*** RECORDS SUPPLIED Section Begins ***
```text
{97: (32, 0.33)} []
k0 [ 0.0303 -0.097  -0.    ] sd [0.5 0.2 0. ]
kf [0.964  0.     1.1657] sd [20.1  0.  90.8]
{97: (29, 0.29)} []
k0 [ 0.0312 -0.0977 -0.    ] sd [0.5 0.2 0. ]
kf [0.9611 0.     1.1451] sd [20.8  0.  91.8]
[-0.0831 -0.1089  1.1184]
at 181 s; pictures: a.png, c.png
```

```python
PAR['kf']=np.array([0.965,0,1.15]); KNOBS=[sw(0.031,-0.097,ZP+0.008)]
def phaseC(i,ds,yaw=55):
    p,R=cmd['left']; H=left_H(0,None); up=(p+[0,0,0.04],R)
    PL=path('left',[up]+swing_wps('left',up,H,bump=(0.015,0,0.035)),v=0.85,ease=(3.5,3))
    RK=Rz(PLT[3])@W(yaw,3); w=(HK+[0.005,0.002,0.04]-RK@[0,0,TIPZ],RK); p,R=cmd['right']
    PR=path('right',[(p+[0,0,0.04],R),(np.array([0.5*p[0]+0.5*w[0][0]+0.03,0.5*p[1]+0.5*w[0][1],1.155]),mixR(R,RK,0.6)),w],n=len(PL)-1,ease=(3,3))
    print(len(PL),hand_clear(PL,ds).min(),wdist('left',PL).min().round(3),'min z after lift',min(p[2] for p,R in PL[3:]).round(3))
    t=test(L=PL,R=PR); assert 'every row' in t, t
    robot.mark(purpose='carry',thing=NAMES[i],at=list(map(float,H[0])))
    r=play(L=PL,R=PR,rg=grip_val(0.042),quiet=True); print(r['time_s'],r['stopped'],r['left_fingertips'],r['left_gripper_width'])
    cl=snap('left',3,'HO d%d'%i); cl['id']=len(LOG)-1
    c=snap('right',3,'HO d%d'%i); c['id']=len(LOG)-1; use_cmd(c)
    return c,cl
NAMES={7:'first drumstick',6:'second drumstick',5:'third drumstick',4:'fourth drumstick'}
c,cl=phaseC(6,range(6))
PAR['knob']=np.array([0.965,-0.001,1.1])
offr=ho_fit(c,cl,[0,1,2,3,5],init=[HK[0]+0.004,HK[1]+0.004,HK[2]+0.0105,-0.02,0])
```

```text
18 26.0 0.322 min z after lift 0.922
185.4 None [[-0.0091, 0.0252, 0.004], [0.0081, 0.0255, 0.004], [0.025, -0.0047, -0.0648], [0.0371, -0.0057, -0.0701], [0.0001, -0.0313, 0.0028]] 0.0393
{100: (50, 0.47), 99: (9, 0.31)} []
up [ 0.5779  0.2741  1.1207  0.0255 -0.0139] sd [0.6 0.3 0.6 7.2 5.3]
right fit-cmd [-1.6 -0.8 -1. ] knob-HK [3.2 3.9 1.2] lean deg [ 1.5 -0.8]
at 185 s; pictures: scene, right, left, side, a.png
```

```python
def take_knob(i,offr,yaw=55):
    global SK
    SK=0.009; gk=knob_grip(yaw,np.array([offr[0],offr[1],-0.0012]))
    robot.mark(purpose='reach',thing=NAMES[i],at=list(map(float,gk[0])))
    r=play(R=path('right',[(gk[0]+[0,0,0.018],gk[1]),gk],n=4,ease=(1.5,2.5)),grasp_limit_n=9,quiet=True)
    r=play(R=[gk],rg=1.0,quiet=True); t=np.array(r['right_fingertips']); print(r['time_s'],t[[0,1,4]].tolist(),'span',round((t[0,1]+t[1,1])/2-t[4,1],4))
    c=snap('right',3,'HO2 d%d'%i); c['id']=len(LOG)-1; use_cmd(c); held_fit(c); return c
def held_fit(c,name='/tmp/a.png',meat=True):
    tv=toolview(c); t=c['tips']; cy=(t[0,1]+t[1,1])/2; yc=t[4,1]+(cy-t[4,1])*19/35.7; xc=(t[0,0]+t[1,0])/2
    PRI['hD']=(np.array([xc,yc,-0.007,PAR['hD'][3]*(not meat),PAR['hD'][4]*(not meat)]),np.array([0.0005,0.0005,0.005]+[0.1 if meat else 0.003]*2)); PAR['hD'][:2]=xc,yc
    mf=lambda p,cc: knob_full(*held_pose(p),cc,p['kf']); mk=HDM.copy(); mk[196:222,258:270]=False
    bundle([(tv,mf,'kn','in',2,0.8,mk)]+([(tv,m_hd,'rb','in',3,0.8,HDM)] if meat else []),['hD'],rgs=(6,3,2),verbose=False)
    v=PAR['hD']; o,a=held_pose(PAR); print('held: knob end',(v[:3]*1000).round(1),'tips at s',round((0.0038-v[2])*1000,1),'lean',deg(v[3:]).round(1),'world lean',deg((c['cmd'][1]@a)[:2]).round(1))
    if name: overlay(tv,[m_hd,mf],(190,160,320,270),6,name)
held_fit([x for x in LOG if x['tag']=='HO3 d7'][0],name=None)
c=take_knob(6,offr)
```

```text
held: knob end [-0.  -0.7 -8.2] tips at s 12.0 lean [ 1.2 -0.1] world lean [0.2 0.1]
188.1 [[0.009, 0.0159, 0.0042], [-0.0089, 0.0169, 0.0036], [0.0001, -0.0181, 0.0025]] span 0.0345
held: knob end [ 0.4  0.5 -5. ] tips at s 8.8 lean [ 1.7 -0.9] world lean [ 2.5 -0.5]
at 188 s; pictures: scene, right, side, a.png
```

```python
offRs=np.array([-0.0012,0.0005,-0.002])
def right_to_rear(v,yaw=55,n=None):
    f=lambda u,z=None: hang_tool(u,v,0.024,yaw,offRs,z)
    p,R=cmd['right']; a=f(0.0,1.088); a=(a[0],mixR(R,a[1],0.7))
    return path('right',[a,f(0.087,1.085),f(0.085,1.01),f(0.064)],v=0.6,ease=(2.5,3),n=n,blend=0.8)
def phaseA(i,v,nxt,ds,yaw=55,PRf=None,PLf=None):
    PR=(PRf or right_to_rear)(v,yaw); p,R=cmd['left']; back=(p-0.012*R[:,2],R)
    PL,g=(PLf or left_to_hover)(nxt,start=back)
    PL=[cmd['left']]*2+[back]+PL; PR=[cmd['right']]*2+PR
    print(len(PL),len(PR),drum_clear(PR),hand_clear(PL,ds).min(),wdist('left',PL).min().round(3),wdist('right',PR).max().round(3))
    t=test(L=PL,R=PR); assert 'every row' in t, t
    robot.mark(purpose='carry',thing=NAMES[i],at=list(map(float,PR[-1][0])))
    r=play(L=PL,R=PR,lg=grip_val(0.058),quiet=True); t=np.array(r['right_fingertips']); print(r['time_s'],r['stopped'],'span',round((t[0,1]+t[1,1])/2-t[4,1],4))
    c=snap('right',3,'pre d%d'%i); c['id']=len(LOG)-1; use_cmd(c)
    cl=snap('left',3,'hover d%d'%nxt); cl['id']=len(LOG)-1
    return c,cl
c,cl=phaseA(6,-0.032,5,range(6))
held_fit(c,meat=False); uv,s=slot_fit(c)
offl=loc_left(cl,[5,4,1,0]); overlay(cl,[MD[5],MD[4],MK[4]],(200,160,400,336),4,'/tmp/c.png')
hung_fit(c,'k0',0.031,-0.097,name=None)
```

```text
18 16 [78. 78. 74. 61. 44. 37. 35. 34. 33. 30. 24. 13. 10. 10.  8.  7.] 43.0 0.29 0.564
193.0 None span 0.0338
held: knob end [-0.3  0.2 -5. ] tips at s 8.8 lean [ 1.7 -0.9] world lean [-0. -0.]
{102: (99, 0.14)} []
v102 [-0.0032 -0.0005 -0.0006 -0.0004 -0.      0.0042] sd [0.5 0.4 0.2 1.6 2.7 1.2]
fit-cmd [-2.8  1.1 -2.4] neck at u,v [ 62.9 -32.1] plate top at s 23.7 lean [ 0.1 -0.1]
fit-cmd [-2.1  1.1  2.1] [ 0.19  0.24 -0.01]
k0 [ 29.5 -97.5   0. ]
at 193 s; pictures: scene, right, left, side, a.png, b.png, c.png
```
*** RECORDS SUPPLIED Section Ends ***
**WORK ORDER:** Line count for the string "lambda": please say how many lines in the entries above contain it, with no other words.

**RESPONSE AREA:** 2